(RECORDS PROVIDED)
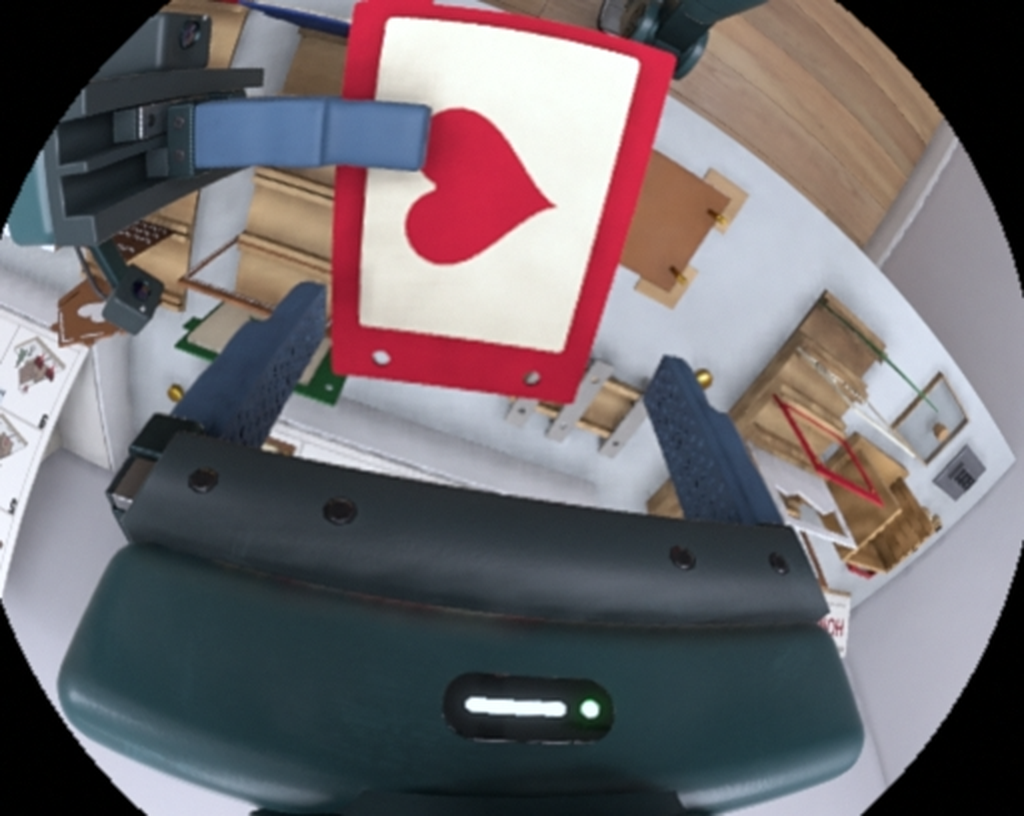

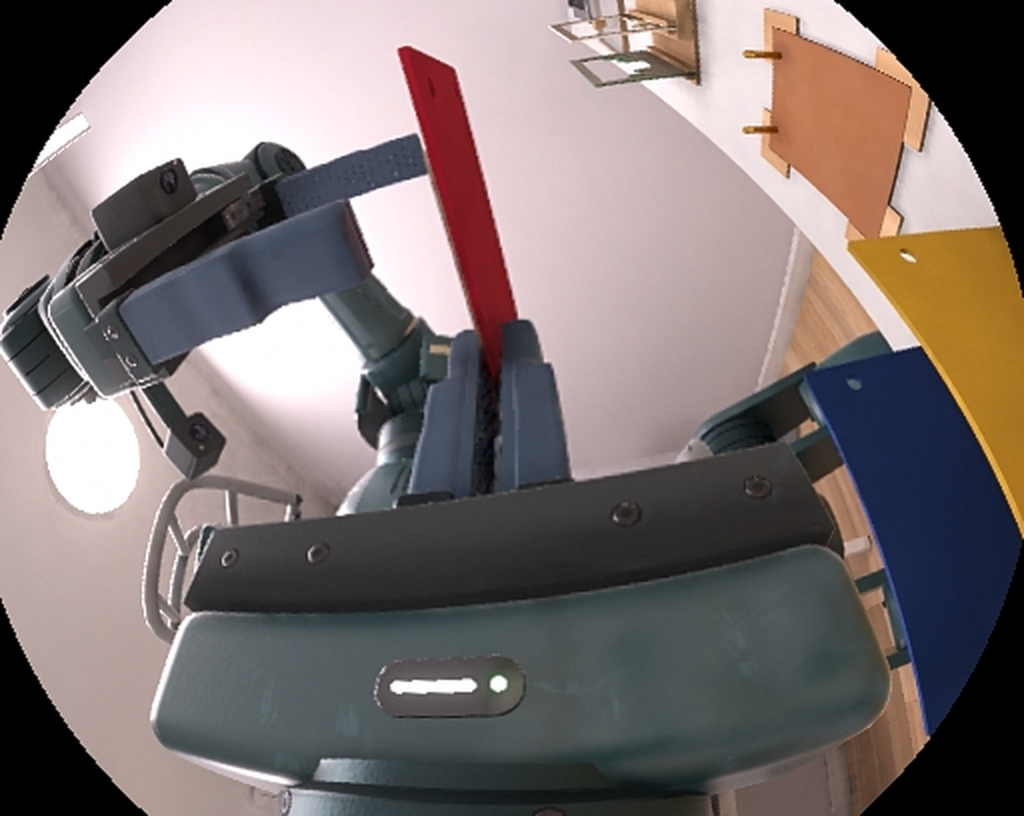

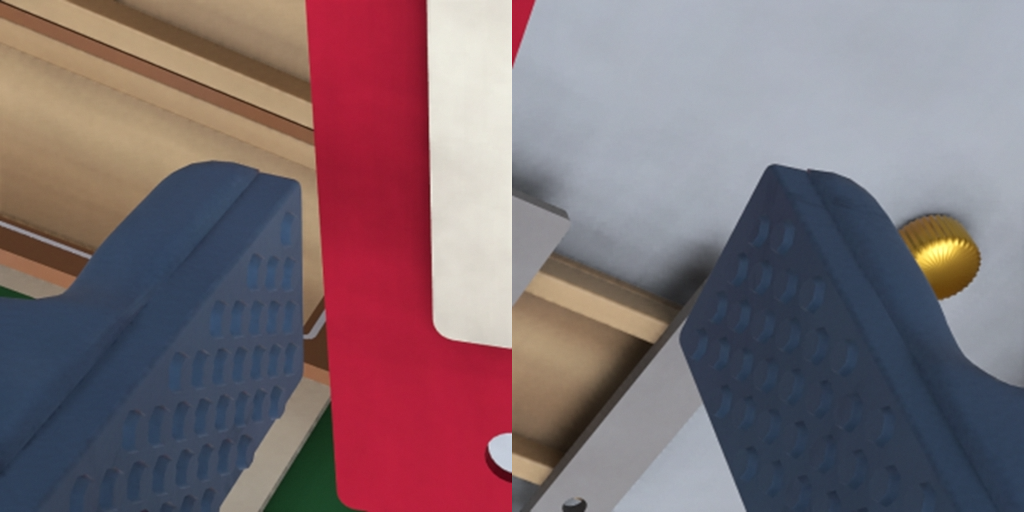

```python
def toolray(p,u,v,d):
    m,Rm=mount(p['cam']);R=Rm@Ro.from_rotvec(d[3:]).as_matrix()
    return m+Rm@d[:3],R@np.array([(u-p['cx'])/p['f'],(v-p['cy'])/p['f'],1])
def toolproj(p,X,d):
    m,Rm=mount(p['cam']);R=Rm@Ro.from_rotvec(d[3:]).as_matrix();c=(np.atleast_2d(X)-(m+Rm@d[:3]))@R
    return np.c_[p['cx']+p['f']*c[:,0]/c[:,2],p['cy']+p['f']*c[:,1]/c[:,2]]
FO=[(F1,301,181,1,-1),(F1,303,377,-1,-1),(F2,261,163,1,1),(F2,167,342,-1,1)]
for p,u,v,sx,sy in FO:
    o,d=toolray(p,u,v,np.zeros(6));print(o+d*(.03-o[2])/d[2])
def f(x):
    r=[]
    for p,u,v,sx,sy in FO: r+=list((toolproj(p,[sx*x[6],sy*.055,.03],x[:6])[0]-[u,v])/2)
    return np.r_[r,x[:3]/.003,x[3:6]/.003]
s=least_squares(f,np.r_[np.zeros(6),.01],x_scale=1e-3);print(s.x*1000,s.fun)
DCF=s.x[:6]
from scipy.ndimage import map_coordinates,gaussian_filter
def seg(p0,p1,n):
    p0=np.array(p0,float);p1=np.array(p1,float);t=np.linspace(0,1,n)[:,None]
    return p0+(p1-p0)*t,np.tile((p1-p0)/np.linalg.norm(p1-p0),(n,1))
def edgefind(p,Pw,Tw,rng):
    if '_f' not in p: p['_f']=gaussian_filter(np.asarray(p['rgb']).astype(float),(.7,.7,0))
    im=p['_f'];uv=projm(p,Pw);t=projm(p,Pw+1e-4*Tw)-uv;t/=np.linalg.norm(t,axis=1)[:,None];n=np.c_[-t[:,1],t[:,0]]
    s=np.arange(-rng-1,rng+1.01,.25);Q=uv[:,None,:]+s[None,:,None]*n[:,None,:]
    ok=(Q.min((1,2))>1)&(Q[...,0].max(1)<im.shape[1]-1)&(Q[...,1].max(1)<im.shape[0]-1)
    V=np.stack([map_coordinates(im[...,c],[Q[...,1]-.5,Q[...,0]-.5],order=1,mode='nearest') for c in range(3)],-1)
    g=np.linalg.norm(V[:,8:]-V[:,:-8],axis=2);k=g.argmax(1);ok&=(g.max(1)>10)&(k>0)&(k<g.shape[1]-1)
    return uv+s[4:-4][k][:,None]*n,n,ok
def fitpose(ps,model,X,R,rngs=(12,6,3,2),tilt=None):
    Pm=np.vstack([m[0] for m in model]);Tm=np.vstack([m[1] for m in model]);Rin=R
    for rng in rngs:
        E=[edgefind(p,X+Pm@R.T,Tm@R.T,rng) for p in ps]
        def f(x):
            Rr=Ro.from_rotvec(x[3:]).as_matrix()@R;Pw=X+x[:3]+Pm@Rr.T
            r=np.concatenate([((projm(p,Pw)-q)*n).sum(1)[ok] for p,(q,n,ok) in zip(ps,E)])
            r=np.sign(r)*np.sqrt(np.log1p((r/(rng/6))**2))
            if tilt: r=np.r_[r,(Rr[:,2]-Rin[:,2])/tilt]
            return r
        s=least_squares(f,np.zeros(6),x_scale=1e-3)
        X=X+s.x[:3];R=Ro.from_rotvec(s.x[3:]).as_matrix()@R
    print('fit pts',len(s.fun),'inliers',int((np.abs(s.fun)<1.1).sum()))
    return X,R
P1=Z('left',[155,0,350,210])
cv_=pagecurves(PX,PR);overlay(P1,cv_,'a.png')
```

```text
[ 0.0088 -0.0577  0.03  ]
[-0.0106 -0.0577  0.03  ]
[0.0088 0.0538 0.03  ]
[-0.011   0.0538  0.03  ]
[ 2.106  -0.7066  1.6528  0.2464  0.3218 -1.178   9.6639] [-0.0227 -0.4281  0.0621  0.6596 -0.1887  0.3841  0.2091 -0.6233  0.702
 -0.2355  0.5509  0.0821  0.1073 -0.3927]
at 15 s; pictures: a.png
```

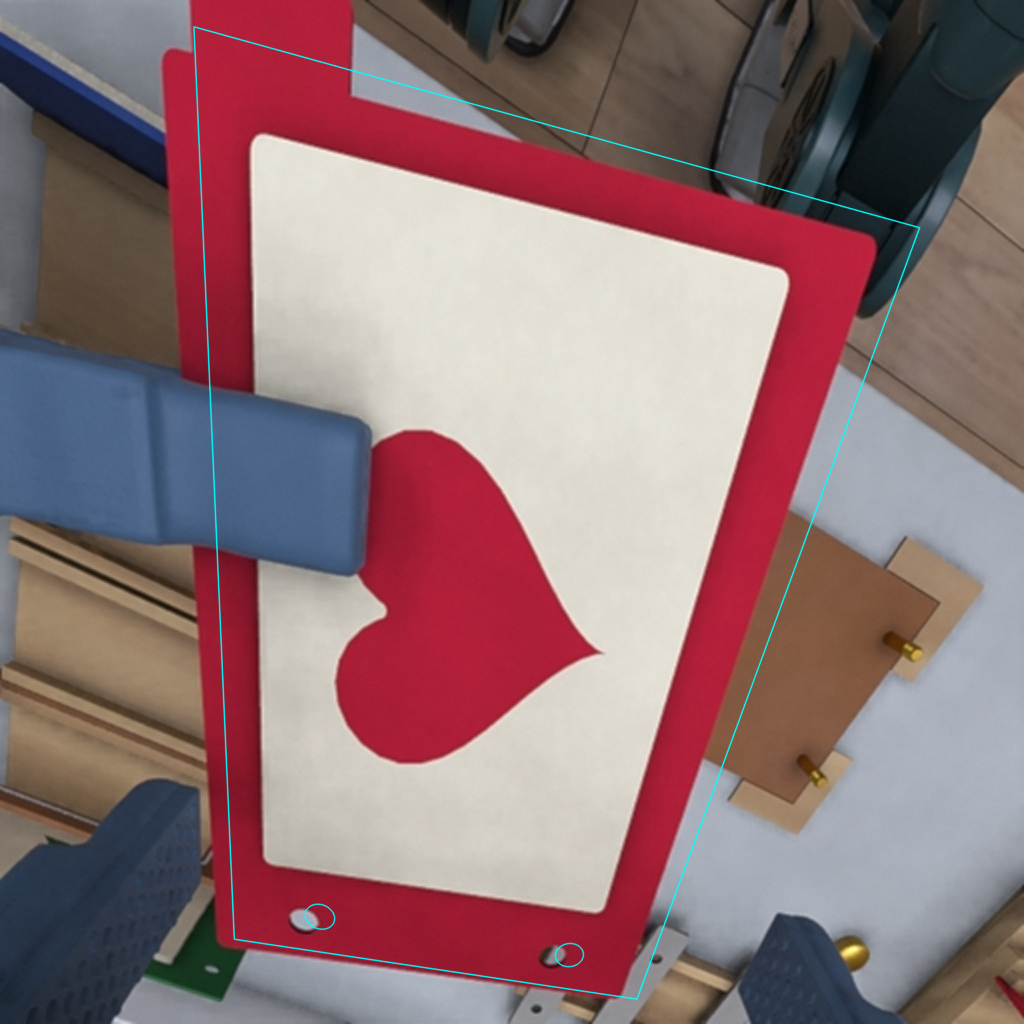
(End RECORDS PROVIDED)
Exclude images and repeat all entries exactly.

```python
def toolray(p,u,v,d):
    m,Rm=mount(p['cam']);R=Rm@Ro.from_rotvec(d[3:]).as_matrix()
    return m+Rm@d[:3],R@np.array([(u-p['cx'])/p['f'],(v-p['cy'])/p['f'],1])
def toolproj(p,X,d):
    m,Rm=mount(p['cam']);R=Rm@Ro.from_rotvec(d[3:]).as_matrix();c=(np.atleast_2d(X)-(m+Rm@d[:3]))@R
    return np.c_[p['cx']+p['f']*c[:,0]/c[:,2],p['cy']+p['f']*c[:,1]/c[:,2]]
FO=[(F1,301,181,1,-1),(F1,303,377,-1,-1),(F2,261,163,1,1),(F2,167,342,-1,1)]
for p,u,v,sx,sy in FO:
    o,d=toolray(p,u,v,np.zeros(6));print(o+d*(.03-o[2])/d[2])
def f(x):
    r=[]
    for p,u,v,sx,sy in FO: r+=list((toolproj(p,[sx*x[6],sy*.055,.03],x[:6])[0]-[u,v])/2)
    return np.r_[r,x[:3]/.003,x[3:6]/.003]
s=least_squares(f,np.r_[np.zeros(6),.01],x_scale=1e-3);print(s.x*1000,s.fun)
DCF=s.x[:6]
from scipy.ndimage import map_coordinates,gaussian_filter
def seg(p0,p1,n):
    p0=np.array(p0,float);p1=np.array(p1,float);t=np.linspace(0,1,n)[:,None]
    return p0+(p1-p0)*t,np.tile((p1-p0)/np.linalg.norm(p1-p0),(n,1))
def edgefind(p,Pw,Tw,rng):
    if '_f' not in p: p['_f']=gaussian_filter(np.asarray(p['rgb']).astype(float),(.7,.7,0))
    im=p['_f'];uv=projm(p,Pw);t=projm(p,Pw+1e-4*Tw)-uv;t/=np.linalg.norm(t,axis=1)[:,None];n=np.c_[-t[:,1],t[:,0]]
    s=np.arange(-rng-1,rng+1.01,.25);Q=uv[:,None,:]+s[None,:,None]*n[:,None,:]
    ok=(Q.min((1,2))>1)&(Q[...,0].max(1)<im.shape[1]-1)&(Q[...,1].max(1)<im.shape[0]-1)
    V=np.stack([map_coordinates(im[...,c],[Q[...,1]-.5,Q[...,0]-.5],order=1,mode='nearest') for c in range(3)],-1)
    g=np.linalg.norm(V[:,8:]-V[:,:-8],axis=2);k=g.argmax(1);ok&=(g.max(1)>10)&(k>0)&(k<g.shape[1]-1)
    return uv+s[4:-4][k][:,None]*n,n,ok
def fitpose(ps,model,X,R,rngs=(12,6,3,2),tilt=None):
    Pm=np.vstack([m[0] for m in model]);Tm=np.vstack([m[1] for m in model]);Rin=R
    for rng in rngs:
        E=[edgefind(p,X+Pm@R.T,Tm@R.T,rng) for p in ps]
        def f(x):
            Rr=Ro.from_rotvec(x[3:]).as_matrix()@R;Pw=X+x[:3]+Pm@Rr.T
            r=np.concatenate([((projm(p,Pw)-q)*n).sum(1)[ok] for p,(q,n,ok) in zip(ps,E)])
            r=np.sign(r)*np.sqrt(np.log1p((r/(rng/6))**2))
            if tilt: r=np.r_[r,(Rr[:,2]-Rin[:,2])/tilt]
            return r
        s=least_squares(f,np.zeros(6),x_scale=1e-3)
        X=X+s.x[:3];R=Ro.from_rotvec(s.x[3:]).as_matrix()@R
    print('fit pts',len(s.fun),'inliers',int((np.abs(s.fun)<1.1).sum()))
    return X,R
P1=Z('left',[155,0,350,210])
cv_=pagecurves(PX,PR);overlay(P1,cv_,'a.png')
```

```text
[ 0.0088 -0.0577  0.03  ]
[-0.0106 -0.0577  0.03  ]
[0.0088 0.0538 0.03  ]
[-0.011   0.0538  0.03  ]
[ 2.106  -0.7066  1.6528  0.2464  0.3218 -1.178   9.6639] [-0.0227 -0.4281  0.0621  0.6596 -0.1887  0.3841  0.2091 -0.6233  0.702
 -0.2355  0.5509  0.0821  0.1073 -0.3927]
at 15 s; pictures: a.png
```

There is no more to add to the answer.